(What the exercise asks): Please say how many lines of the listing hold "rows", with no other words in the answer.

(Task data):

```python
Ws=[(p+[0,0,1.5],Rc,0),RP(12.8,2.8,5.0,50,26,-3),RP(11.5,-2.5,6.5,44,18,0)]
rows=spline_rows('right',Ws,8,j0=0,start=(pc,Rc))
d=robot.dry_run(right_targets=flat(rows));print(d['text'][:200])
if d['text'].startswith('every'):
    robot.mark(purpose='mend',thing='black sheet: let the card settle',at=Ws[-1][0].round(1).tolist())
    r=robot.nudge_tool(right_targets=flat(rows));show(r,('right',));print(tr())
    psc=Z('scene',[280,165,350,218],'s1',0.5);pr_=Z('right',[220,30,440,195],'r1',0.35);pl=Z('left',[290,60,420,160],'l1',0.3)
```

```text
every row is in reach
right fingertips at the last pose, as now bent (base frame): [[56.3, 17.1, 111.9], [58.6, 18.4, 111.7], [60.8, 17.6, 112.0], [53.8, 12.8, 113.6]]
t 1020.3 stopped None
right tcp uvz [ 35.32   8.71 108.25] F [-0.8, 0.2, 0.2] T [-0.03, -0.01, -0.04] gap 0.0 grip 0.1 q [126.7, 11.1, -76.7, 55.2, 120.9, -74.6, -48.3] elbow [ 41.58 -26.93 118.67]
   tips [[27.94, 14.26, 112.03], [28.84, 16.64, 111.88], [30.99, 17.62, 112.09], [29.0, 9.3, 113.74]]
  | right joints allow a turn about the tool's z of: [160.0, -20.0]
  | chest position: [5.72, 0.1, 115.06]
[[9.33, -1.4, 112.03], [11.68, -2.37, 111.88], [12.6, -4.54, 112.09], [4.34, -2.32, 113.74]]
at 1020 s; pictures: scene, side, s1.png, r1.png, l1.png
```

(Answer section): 3